Yazıyı gazeteciler.com yazarlarından Levent Gültekin yazmış, tesbitleri özetle şöyle:
“Türkiye’de son dönemde peş peşe meydana gelen olaylara ve bunların arkasında yatan ihmallere bakınca insanın içini bir karamsarlık kaplıyor…/ Devletle ilgili her alanda, her ilişkide, her icraatta tuhaf bir düzensizlik, kalitesizlik, yüzeysellik kendini gösteriyor…/ Türkiye’de kurumlarda genel ve derin bir çürümüşlük var. Hangisini tutuyorsanız elinizde kalıyor. İşini düzgün yapan bir kurum neredeyse yok. Kurum olmadığı gibi işini yaparken yaptığı hatanın vebalini, utancını yaşayacak insanlar da kalmadı. Kimse artık yaptığın yanlıştan utanmıyor. TSK, yargı, eğitim sistemi, spor camiası, medya, iş dünyası, bürokrasi…/ Bu durum üstelik yeni değil. Yani bu kurumlar yıllardır bu halde. Yargı yıllardır olduğu gibi adaletten uzak, ideolojik, tarafgir. TSK yıllardır PKK ile mücadelede bir ihmaller zinciri yaşıyor…/ Tablo karanlık.../ Peki, hal böyleyken ne yapacağız?
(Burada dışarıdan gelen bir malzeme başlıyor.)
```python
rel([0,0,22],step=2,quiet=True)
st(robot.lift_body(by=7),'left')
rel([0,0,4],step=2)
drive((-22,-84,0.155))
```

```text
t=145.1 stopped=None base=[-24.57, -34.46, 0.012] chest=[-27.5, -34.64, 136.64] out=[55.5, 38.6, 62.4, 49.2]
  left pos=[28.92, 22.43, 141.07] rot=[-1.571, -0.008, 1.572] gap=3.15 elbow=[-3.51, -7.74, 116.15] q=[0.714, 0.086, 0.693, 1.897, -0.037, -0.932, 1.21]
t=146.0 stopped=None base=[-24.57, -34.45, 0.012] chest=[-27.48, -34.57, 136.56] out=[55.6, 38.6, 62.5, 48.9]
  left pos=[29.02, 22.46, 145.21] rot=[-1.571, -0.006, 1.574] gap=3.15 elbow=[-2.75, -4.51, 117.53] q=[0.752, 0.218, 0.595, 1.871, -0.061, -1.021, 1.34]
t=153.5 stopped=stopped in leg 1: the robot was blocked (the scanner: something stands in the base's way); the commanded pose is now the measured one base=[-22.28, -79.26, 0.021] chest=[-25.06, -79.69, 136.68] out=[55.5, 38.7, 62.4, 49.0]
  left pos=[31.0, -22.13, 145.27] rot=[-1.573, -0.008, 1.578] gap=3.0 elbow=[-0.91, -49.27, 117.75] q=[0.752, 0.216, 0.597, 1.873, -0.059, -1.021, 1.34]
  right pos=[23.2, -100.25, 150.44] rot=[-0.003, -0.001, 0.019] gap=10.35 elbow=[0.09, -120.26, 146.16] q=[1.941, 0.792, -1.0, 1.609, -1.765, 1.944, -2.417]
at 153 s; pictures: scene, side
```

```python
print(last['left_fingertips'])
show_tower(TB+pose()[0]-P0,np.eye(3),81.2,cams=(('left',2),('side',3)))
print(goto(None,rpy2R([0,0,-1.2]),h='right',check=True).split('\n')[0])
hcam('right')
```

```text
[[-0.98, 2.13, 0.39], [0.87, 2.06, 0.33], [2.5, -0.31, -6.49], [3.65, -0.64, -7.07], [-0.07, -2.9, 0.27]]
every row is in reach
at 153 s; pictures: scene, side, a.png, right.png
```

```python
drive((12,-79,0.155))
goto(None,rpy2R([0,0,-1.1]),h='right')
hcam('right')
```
Nasıl çıkacağız bu çürümüşlükten? Kim bizim elimizden tutup ayağa kaldıracak? Önce toplum mu düzelecek, yoksa önce devlet mi?../ Durumumuzu bilip buradan bir çıkış yolu aramayı denemeliyiz.../ Diyeceğim o ki şapkayı önümüze koyup düşünme vakti geçmek üzere.”
“Türkiye’yi bu tablodan kim kurtaracak?” başlıklı yazıyı bizim çalışma sitemize arşivlerken, yazının hemen başlığının altına şunu yazdım: “Cevap veriyorum: ‘Adil Düzen Çalışanları’ yani ‘Adil (Ekonomik) Düzen’ kurtaracak; Türkiye’yi ve bütün dünyayı…”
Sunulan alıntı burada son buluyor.